Grâce à une association d’idées, nous avons vu des objets inertes et insignifiants comme des bonnets de nuit devenir un foyer intense de plaisir ; si l’on remplace, dans les mêmes conditions, l’objet inerte par l’acte indifférent d’une personne, l’acte produira également, par association d’idées, une impression agréable. Si l’acte est douloureux, comme la flagellation donnée par une main de femme, il pourra également acquérir, par association d’idées, la propriété de paraître agréable. Alors, chose bizarre, le phénomène sera à double face. Directement, la blessure faite par la main aimée sera douloureuse — et indirectement, par association d’idées, elle sera voluptueuse ; de là ce double caractère, opposé et contradictoire, du même fait. C’est bien ce qui s’est passé chez Rousseau. S’il aime se courber, se prosterner, s’aplatir devant une maîtresse adorée, s’il appelle les coups d’une blanche main sur son échine, c’est que ces divers actes, quoique douloureux pour la sensibilité physique et morale, ont acquis, par association, la propriété d’éveiller la volupté.

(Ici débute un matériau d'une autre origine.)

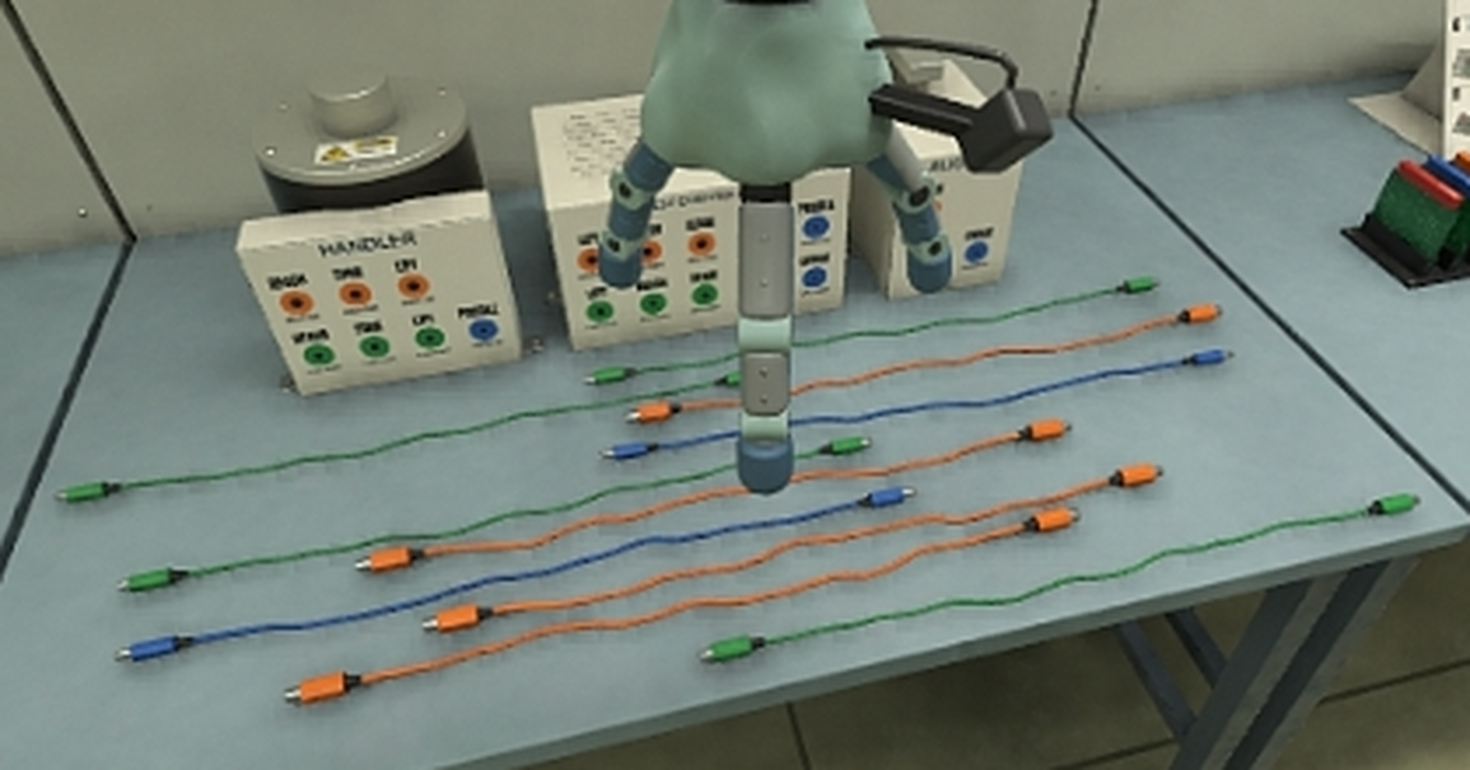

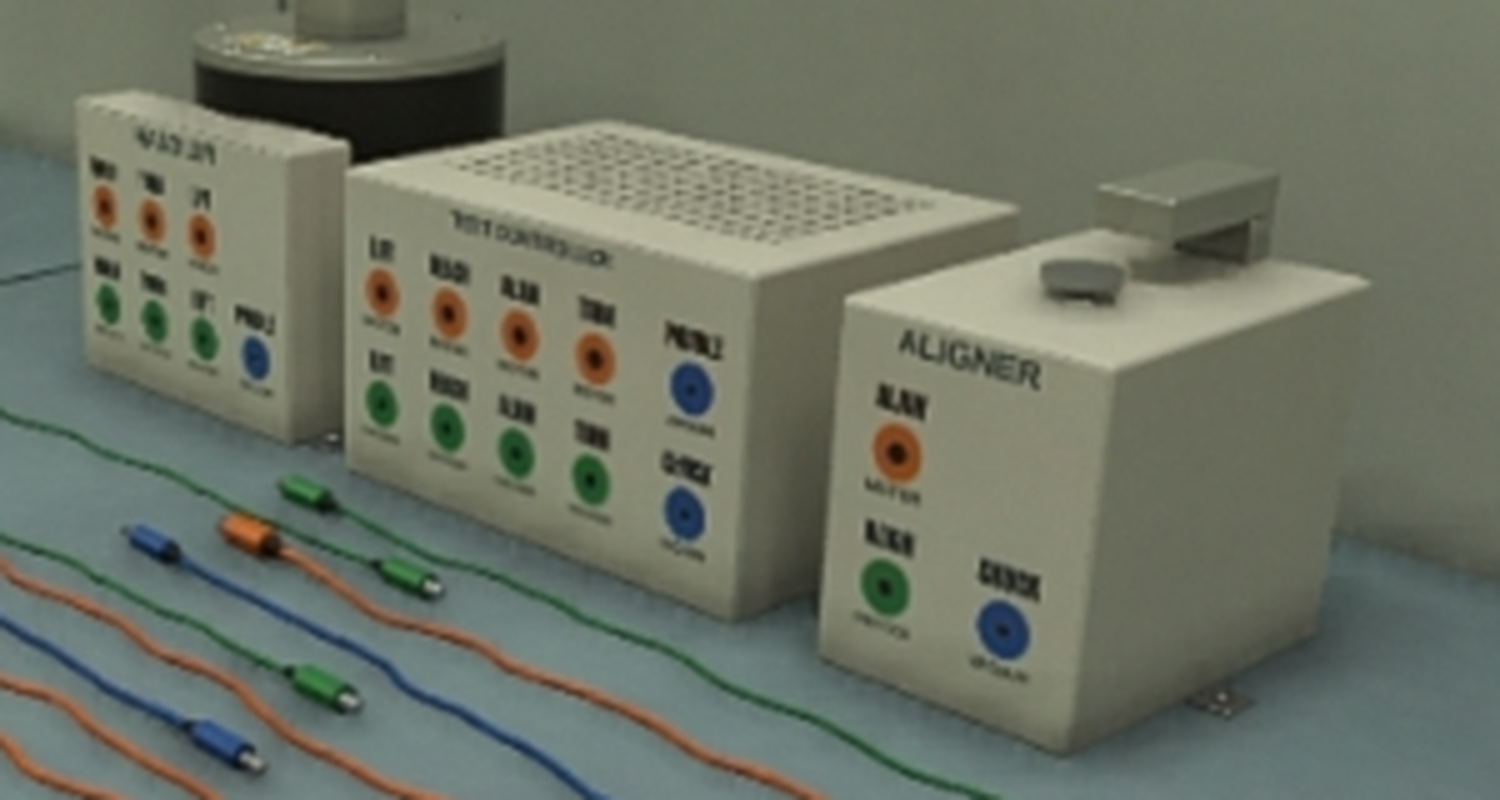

De même que tel malade adore un bonnet de nuit, ou un clou de bottine, lui il adore la souffrance physique causée par une femme. C’est une dernière espèce de fétichisme, ce n’est pas la moins étrange.

Remarquons encore que ce qui donne à ce phénomène un caractère à part, c’est qu’il réside dans l’accolement de deux sentiments contraires. L’acte douloureux en lui-même devient agréable non par les idées accessoires qu’il réveille par les sentiments dérivés qui se sont joints à lui. Aussi, la juxtaposition de ces deux sentiments opposés produit-elle les mêmes effets de contraste que la juxtaposition de deux couleurs complémentaires, le vert et le rouge.

IV

Il ne suffit point de réunir des faits, il faut les comprendre et les expliquer. Essayons de tirer quelques conclusions des observations que nous avons réunies sur le fétichisme.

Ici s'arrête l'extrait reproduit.